Approximately 90 percent of cancers start within tissues that form the inner linings of various organs. Decades of accumulated genetic mutations can, on occasion, induce cells specialized for growth in one-cell deep sheets to form disordered clumps that eventually become tumors.
New work from the lab of Stephen Elledge, Gregor Mendel Professor of Genetics and professor of medicine at Harvard Medical School, has found a genetic switch that changes these cells into cells with distinct cancerous properties. The group has also identified a way to flip this switch off to halt tumor growth.
“We’ve demonstrated a potential new therapy in mice that disrupts the activity of this new oncogene and impacts tumor growth in a significant way,” said Elledge, who is also a professor of medicine at Brigham and Women’s Hospital. “This therapy is in line with other biological therapies out there, so it could be used on people.”
The work was published on April 30 in eLife.
The life-sustaining system for these organ linings is a supportive structure called the extracellular matrix that lies underneath the single-cell sheets. To maintain the architecture of an organ, cells that step out of line and detach from this matrix are programmed to die. “But cancer cells have gotten around this,” said Elledge.
To find out how, Natasha Pavlova, a graduate student in the Elledge lab, went on a hunt for genes that allow normal cells to proliferate even when the matrix is removed.

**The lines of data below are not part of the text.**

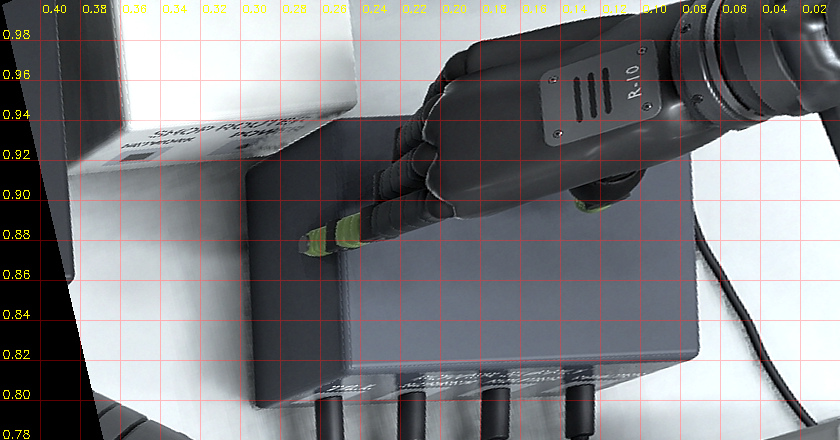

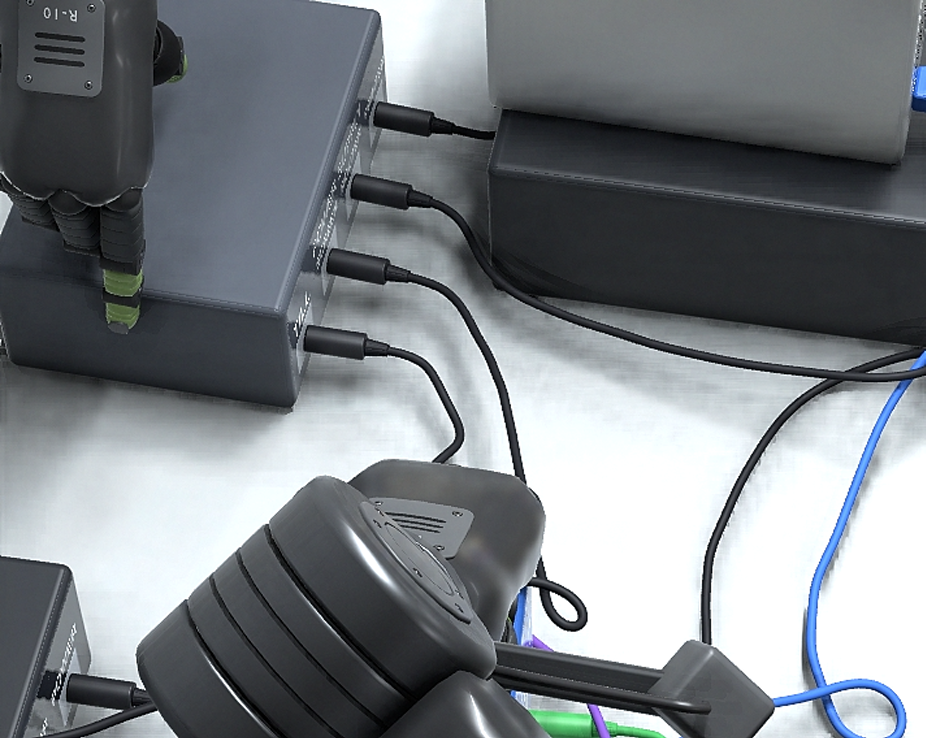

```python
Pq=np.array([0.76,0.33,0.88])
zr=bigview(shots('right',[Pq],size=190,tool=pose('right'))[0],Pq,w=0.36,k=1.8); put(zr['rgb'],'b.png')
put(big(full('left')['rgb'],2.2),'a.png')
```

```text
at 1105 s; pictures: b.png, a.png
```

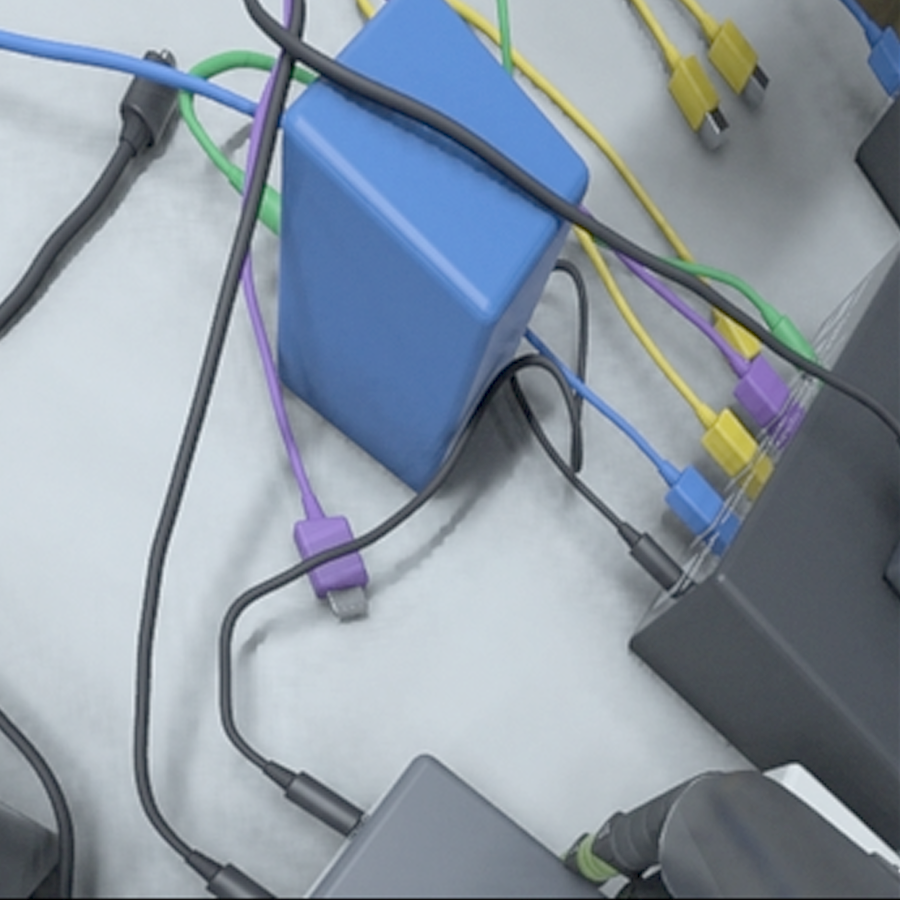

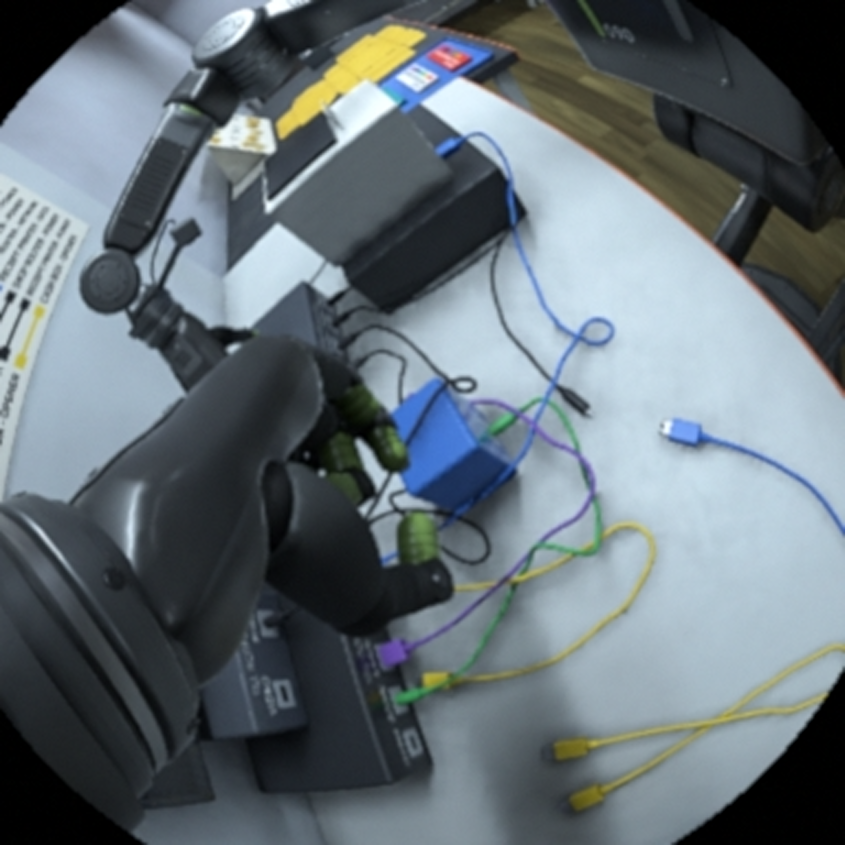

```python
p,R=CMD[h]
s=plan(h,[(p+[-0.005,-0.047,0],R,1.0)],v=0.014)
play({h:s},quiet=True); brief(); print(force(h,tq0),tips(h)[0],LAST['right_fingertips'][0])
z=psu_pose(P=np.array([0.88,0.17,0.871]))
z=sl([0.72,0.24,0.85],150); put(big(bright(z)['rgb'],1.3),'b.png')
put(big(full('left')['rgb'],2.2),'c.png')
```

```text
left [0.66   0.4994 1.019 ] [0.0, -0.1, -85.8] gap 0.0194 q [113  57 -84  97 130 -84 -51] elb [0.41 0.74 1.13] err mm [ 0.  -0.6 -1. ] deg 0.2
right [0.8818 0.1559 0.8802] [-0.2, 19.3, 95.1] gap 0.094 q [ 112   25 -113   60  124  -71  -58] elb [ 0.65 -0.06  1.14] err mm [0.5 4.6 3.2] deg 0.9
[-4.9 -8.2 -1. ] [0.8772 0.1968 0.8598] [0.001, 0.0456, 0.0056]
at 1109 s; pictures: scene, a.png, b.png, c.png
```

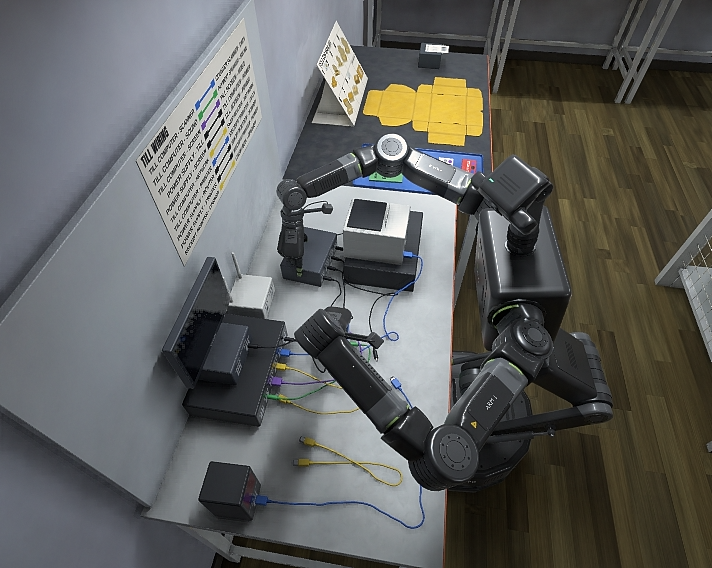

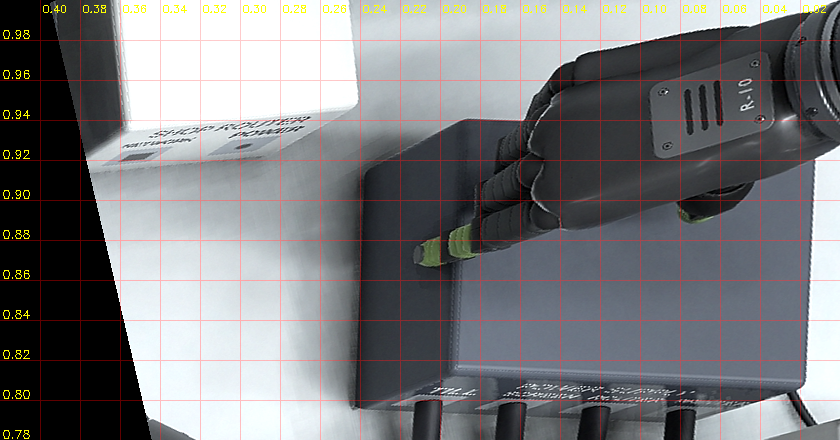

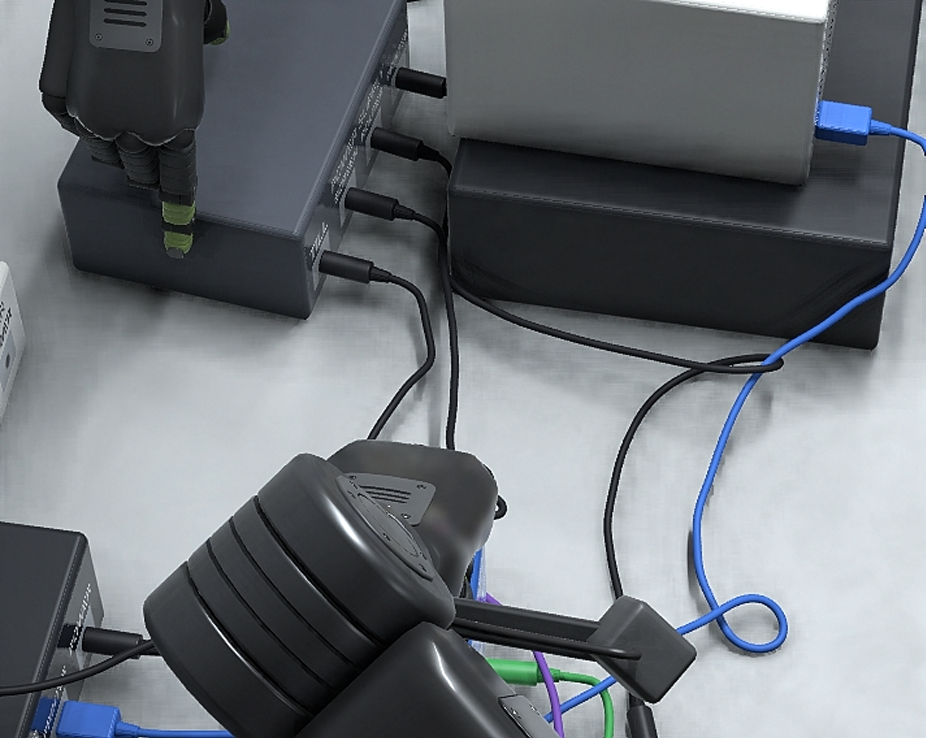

Testing a collection of 8,000 human genes, she found that the gene called PVRL4 is a strong enabler of this growth phenomenon characteristic of cancer.
PVRL4 is normally active only in a small number of tissues, such as the skin and cornea, but is frequently overabundant in breast, lung and ovarian cancers. Other research has shown that PVRL4 is found in 100 percent of breast cancers that have spread to more than one lymph node. Its presence also predicts poor outcomes for cancer patients.
By silencing the gene with a technique called RNA interference in cells taken from several different breast tumors, Elledge and colleagues confirmed that cancer cells use the gene’s activity to their advantage, staying alive even when they lose connection with the matrix. PVRL4 produces a cell-surface protein that allows the cells to stick to other cells. These cell-to-cell connections send a signal that a cell is still attached to the matrix, even when it is not. “It’s as if it gives the cells a way to pack up a virtual matrix and take it with them,” said Elledge.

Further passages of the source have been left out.